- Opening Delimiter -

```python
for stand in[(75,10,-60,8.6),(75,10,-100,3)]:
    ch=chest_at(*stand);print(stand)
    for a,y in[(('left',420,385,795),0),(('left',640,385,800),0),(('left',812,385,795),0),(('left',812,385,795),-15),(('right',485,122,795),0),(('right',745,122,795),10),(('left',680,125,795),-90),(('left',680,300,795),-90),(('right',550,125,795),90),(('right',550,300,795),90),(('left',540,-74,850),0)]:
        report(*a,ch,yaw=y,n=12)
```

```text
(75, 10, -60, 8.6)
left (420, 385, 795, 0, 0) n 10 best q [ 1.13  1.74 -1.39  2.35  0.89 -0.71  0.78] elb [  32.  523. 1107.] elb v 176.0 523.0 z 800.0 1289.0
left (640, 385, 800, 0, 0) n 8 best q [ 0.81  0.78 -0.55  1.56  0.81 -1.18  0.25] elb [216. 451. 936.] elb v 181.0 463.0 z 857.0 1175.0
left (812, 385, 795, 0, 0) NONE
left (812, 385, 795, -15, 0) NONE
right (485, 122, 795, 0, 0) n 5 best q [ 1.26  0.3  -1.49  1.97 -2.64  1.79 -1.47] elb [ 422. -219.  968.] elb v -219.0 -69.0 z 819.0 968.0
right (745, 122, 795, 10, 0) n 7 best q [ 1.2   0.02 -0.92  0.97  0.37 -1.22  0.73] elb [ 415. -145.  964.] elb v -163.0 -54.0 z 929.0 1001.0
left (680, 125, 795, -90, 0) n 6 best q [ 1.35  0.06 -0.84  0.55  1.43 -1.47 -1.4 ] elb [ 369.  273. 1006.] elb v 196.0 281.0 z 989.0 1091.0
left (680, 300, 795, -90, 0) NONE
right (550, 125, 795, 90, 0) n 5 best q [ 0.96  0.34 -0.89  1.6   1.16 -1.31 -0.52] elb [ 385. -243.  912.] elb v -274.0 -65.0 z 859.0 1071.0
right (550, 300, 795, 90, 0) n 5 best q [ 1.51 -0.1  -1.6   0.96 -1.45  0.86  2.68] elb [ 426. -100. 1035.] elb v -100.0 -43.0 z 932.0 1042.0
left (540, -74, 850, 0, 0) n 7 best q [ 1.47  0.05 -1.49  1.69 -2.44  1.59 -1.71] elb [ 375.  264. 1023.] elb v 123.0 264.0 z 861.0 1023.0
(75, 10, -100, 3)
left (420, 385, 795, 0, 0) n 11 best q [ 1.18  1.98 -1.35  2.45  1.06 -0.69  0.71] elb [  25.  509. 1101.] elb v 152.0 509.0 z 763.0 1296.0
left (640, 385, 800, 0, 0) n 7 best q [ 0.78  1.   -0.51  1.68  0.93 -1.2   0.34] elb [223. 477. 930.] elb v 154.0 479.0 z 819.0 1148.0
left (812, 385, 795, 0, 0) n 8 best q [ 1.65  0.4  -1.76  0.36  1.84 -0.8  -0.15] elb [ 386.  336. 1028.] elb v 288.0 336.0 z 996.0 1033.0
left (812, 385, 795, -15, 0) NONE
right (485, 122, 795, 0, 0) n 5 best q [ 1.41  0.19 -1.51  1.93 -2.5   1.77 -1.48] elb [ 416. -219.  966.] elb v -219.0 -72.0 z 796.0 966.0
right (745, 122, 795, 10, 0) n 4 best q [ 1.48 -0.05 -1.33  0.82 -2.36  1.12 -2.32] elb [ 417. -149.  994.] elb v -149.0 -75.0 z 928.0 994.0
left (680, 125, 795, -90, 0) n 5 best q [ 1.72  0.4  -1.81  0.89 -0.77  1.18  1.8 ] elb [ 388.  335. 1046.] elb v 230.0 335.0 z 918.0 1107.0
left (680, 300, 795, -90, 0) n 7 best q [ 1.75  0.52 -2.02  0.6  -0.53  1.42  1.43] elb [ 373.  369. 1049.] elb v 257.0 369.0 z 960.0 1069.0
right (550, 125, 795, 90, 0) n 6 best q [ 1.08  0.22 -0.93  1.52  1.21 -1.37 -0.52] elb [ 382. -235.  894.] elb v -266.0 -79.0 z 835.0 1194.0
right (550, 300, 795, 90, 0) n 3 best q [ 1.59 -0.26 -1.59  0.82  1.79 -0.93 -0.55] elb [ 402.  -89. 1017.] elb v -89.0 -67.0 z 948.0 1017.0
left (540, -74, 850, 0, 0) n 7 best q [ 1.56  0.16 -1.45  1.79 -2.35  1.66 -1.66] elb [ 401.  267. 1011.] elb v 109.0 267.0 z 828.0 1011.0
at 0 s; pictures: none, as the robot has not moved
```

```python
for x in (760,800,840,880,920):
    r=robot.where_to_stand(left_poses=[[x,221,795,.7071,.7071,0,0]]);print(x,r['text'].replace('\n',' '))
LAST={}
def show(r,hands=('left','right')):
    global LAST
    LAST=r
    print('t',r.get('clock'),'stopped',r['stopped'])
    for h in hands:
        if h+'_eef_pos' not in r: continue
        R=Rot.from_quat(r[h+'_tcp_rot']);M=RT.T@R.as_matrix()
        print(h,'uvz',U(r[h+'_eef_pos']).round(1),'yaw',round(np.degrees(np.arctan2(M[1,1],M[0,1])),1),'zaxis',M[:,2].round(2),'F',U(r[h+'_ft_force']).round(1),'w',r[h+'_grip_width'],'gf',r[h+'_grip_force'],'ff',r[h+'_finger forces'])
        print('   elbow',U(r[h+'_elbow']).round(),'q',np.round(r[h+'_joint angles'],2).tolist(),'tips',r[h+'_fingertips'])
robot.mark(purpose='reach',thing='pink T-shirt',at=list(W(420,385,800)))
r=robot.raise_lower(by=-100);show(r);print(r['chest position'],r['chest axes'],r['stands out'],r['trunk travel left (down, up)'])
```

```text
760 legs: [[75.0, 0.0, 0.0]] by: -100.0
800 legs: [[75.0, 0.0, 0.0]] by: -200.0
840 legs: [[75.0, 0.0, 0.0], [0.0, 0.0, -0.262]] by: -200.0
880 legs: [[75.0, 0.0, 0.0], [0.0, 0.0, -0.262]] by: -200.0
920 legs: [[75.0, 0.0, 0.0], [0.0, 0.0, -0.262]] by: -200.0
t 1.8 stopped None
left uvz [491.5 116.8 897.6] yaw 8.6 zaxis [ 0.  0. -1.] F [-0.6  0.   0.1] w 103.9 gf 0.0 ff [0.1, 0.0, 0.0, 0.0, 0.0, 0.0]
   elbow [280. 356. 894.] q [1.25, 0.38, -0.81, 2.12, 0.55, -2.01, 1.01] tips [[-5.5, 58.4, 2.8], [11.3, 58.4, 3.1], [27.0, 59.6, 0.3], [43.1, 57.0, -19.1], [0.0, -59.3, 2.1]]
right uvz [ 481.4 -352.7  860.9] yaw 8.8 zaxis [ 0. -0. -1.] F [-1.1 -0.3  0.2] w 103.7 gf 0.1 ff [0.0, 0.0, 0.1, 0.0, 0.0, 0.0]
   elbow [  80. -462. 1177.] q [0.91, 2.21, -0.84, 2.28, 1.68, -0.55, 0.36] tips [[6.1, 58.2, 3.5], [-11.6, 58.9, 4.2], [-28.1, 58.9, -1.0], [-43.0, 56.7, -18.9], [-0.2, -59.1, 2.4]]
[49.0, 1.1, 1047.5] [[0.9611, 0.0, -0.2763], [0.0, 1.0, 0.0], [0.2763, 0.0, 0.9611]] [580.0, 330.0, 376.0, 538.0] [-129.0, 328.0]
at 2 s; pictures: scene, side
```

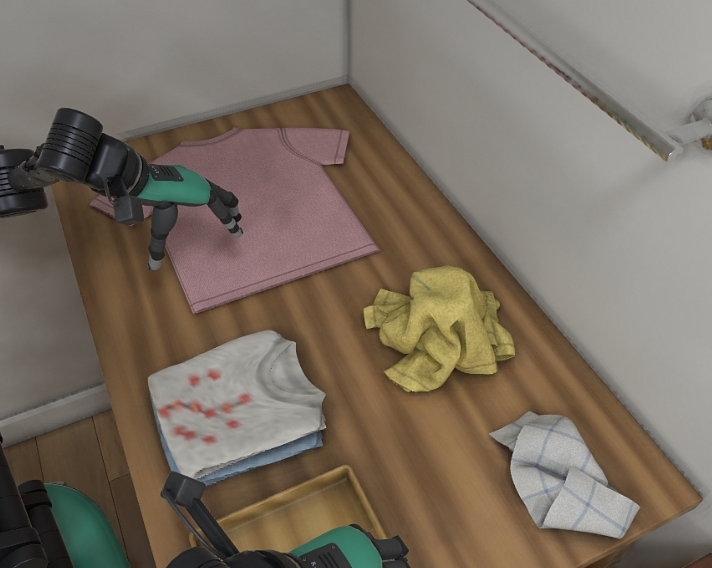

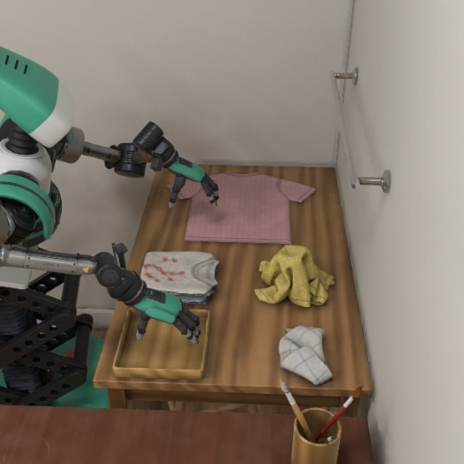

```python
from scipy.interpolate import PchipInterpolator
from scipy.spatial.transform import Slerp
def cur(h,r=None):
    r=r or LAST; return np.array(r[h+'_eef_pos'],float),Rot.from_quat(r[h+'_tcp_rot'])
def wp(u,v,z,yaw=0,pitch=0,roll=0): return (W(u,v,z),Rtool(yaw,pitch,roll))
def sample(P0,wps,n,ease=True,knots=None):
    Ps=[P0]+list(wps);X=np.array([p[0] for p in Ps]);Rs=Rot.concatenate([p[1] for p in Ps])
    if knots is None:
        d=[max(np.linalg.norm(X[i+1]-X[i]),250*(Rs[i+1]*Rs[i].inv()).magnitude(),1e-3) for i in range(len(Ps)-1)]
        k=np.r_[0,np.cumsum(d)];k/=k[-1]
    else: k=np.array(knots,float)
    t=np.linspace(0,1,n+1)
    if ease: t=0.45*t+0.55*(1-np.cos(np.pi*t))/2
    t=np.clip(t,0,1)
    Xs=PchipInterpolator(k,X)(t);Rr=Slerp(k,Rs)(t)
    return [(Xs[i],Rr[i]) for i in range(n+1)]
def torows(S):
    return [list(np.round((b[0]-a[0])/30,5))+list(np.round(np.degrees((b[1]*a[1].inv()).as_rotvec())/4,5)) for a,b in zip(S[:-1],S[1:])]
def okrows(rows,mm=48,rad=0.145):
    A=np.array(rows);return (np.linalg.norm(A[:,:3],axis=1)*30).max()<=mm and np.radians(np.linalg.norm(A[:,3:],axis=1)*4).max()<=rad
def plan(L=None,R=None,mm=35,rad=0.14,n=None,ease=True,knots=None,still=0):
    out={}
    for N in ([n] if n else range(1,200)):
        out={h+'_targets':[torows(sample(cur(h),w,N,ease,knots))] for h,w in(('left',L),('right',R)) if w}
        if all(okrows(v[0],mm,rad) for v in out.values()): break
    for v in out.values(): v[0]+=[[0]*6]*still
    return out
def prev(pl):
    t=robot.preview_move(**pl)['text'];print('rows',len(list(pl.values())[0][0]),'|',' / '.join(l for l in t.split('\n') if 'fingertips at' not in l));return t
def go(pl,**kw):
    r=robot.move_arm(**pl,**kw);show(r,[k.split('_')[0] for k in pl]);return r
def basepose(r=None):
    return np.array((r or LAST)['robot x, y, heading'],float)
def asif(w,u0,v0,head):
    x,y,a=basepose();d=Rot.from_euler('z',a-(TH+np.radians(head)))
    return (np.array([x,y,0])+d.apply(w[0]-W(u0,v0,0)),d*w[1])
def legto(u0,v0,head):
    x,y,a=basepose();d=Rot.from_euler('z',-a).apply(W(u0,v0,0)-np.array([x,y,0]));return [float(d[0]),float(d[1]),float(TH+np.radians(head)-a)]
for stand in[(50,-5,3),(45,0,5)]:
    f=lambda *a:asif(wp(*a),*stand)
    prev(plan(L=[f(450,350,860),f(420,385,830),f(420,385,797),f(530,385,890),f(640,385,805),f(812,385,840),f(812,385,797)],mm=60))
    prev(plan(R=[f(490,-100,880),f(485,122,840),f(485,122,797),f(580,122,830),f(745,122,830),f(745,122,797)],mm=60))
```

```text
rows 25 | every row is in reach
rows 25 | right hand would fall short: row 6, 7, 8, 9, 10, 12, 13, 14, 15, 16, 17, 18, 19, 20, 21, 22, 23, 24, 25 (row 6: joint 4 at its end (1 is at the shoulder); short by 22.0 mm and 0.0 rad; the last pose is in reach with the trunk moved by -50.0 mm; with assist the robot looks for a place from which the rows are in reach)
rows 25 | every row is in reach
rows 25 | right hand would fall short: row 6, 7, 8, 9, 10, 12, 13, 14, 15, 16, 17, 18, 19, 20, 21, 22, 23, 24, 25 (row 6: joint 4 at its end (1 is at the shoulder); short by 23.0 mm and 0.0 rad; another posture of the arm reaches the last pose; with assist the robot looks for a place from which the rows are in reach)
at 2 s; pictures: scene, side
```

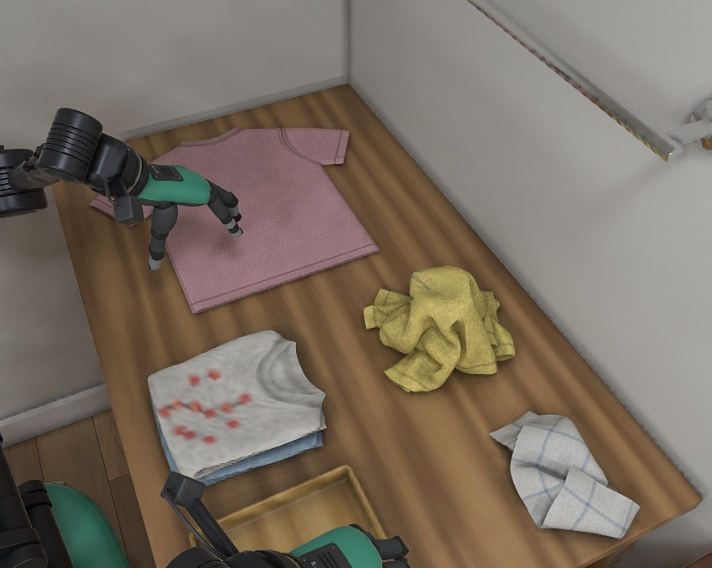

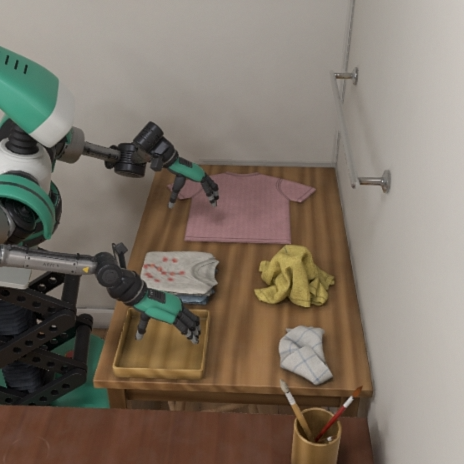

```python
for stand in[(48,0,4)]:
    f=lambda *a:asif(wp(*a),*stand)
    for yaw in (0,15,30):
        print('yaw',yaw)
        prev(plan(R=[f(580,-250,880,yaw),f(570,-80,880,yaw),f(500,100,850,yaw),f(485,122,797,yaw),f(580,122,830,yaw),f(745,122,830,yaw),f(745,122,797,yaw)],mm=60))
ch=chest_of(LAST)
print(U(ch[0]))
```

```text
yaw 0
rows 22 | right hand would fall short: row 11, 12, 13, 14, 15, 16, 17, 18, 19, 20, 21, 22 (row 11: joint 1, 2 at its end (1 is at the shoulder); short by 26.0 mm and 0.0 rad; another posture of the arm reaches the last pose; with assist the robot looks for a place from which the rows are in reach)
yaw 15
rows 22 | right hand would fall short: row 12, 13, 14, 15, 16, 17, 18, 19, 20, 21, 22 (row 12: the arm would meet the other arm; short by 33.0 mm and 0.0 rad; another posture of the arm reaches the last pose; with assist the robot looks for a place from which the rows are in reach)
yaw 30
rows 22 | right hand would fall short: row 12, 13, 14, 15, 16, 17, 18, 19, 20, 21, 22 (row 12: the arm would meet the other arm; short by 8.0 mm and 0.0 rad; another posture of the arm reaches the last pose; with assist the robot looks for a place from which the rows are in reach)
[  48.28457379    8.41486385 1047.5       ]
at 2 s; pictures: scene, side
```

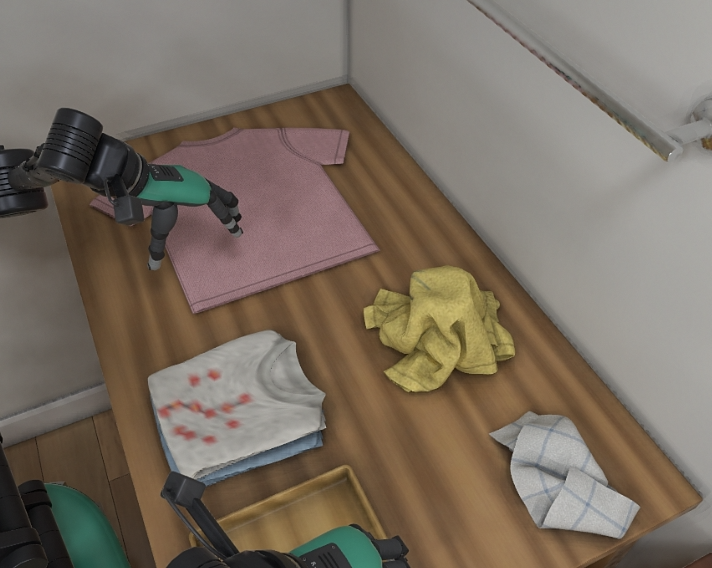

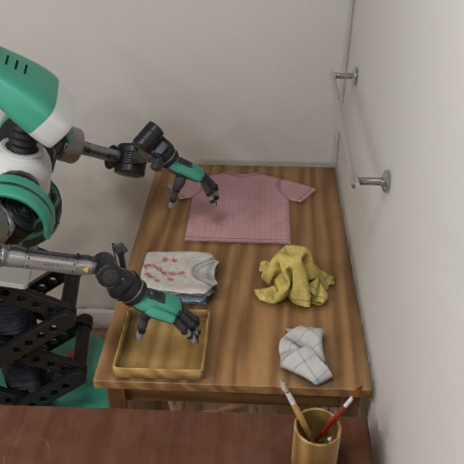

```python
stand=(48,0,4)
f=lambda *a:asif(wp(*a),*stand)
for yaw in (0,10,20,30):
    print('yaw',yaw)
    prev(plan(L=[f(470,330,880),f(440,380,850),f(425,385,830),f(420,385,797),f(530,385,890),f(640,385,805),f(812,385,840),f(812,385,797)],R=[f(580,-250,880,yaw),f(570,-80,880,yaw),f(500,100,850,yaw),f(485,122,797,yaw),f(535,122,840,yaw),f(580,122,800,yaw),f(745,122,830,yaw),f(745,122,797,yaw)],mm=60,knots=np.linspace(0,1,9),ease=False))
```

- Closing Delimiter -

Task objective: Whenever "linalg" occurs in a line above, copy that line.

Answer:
        d=[max(np.linalg.norm(X[i+1]-X[i]),250*(Rs[i+1]*Rs[i].inv()).magnitude(),1e-3) for i in range(len(Ps)-1)]
    A=np.array(rows);return (np.linalg.norm(A[:,:3],axis=1)*30).max()<=mm and np.radians(np.linalg.norm(A[:,3:],axis=1)*4).max()<=rad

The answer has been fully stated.